Transfer of permits, “Nigerianization” policy, unilateral decision, unexpected tax adjustments… The coup by General Abdourahamane Tiani in July 2023 marked the beginning of endless hassles for China in Niger. These have still not subsided to this day.
Following in the footsteps of the French company Orano (formerly Areva), expelled from the country before the nationalization of its assets in June 2025, the China National Petroleum Corp. (CNPC) is now bearing the brunt of the junta’s sovereignist policy. Under constant pressure for months, the local subsidiaries of the Chinese giant, including the Zinder Refinery Company (Soraz) which started operations in 2011 (20,000 b/d), serve as a cash cow to replenish funds, and are also the target of the national preference policy in terms of hiring.
In addition to Soraz, in which it holds 60% (40% owned by the Nigerien State), CNPC, the main player in the oil sector in the country since 2003, operates the two major Agadem I and II fields (100,000 b/d).
Points of friction
Among the main points of friction is the government’s demand to increase the proportion of local employees to 80% on CNPC projects, compared to less than 30% currently. In May 2025, the government demanded that CNPC terminate the contracts of expatriate personnel in the country for more than four years and hire local staff with salaries aligned with those of foreign personnel. In total, 127 Chinese executives and employees, including nearly 80 engineers, are affected by this measure. Directives that the Chinese partner did not comply with. Even if they wanted to, they could not due to the insufficient training and qualifications of Nigeriens in this highly specialized sector.
At this stage, the goal of “Nigerianization” is considered unrealistic unless, following the Orano model, Niger simply decides to expel Beijing, nationalize its oil assets, and have them managed by a new partner like Algerian Sonatrach or Russian Lukoil.
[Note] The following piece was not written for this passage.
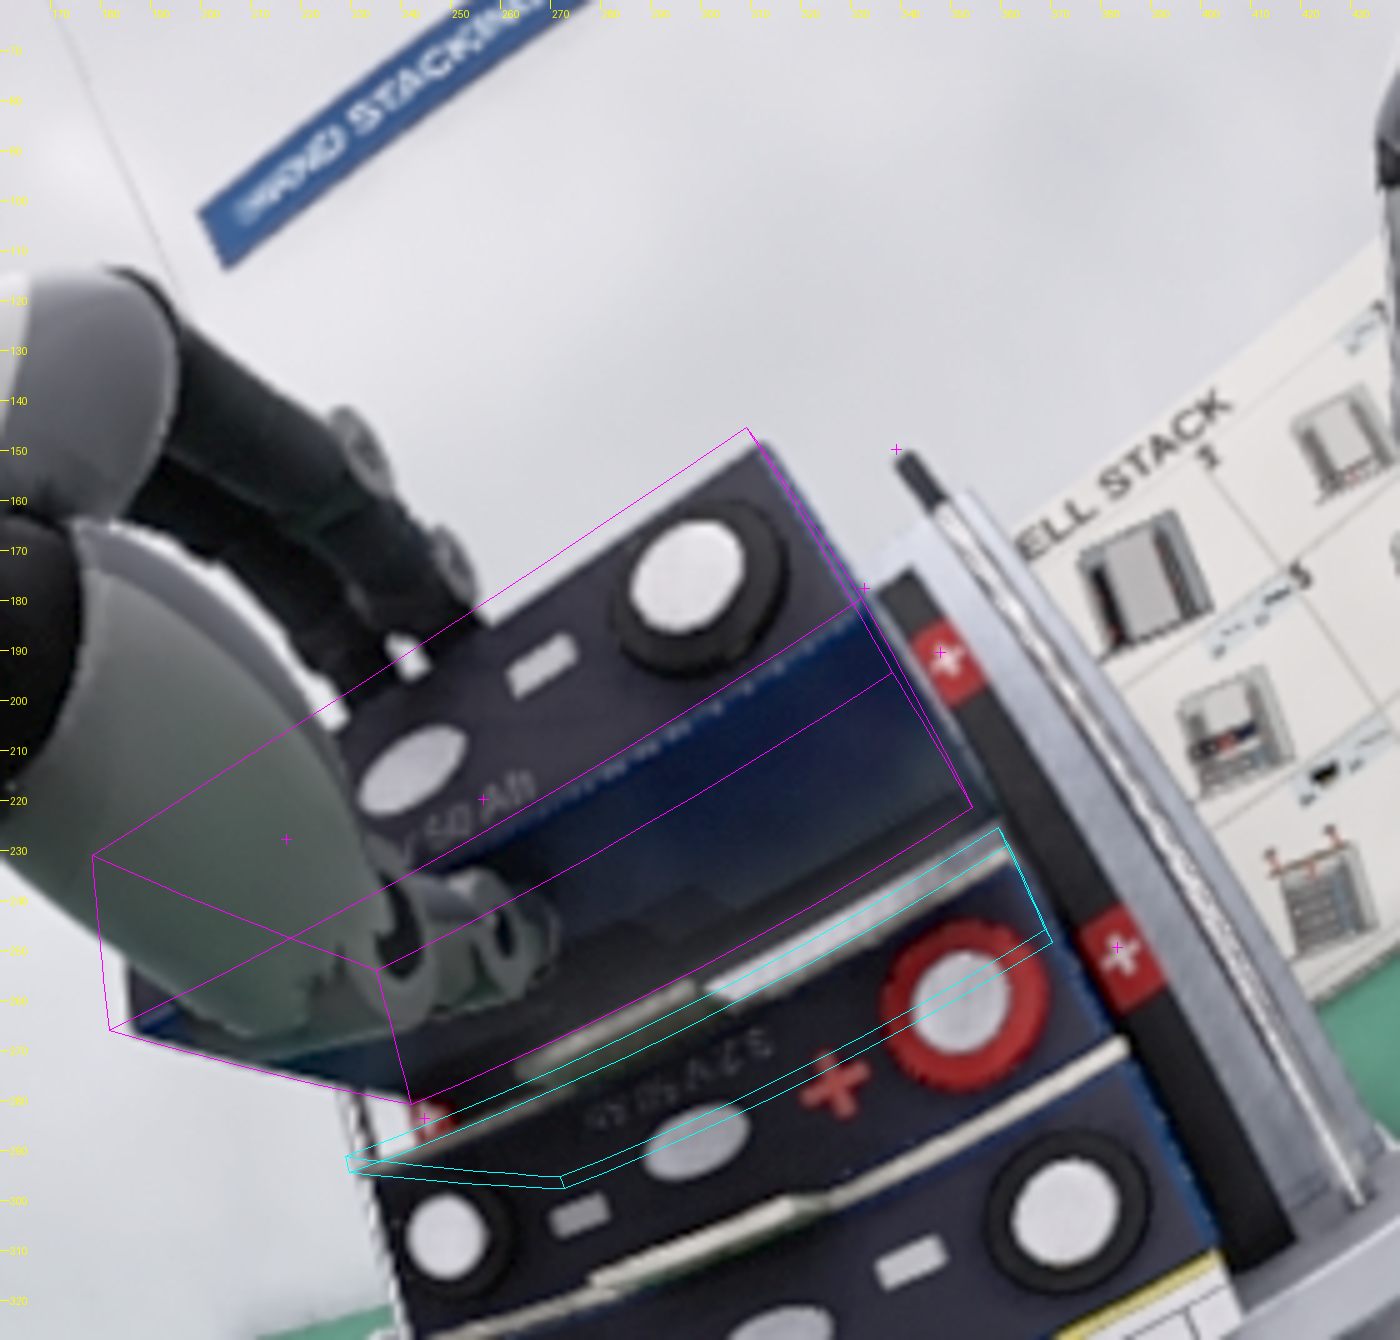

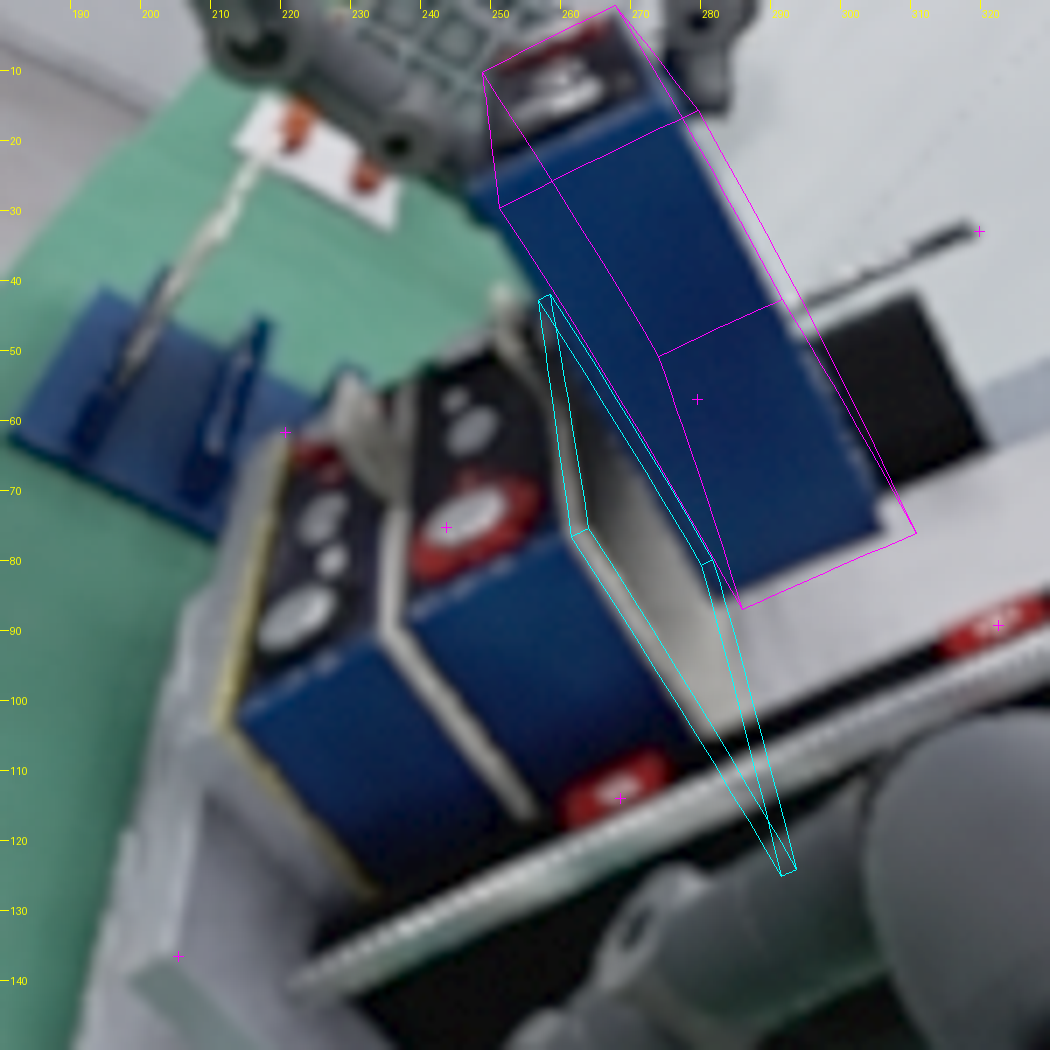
However, while the Nigerien government, like the other two countries in the Sahel States Alliance (AES), seeks to strengthen its control over the country’s natural resources, it is not willing to go to extremes, as Soraz represents nearly $2 billion in annual revenue. On the other hand, China clings to its strategy, emphasizing the expertise needed in the sector while seeking to maintain control over the exploitation and export of black gold.
Tax adjustment
However, its monopolistic position is increasingly challenged. The demand for “Nigerianization” comes after a tax adjustment of over $100 million notified to CNPC at the end of 2024 for the 2022 and 2023 fiscal years. A few months earlier, the same major missed out on the allocation of the Bilma block in the Agadez region, despite heavy investments made since 2008. This block, rightfully claimed by Beijing, was awarded to the Nigerien Petroleum Company (Sonidep). This decision angered Beijing and led to Chen Jintao, the head of CNPC Exploration & Development Corp. (CNODC), traveling to Niamey to meet with Prime Minister Ali Lamine Zeine.
Retaliatory measures
Despite being unhappy with the junta’s treatment, the Chinese side avoids confrontation to avoid weakening its position in the country. Time is on its side. However, this does not rule out retaliatory measures such as limiting the production of refined oil by Soraz. The capacity has been reduced from 20,000 b/d to 10,000 b/d. This decrease is attributed to “technical issues” which actually hide a certain annoyance.
New negotiators
On the other hand, Niger has another card to play to try to break this monopoly. It could soon open up the marketing of crude oil to competition. So far, this sale was still the responsibility of the Chinese major due to a $400 million pre-financing disbursed at the end of 2024. But as it repays this debt by mid-2026, Niger could then turn to other traders, thus twisting the arm of a historical partner.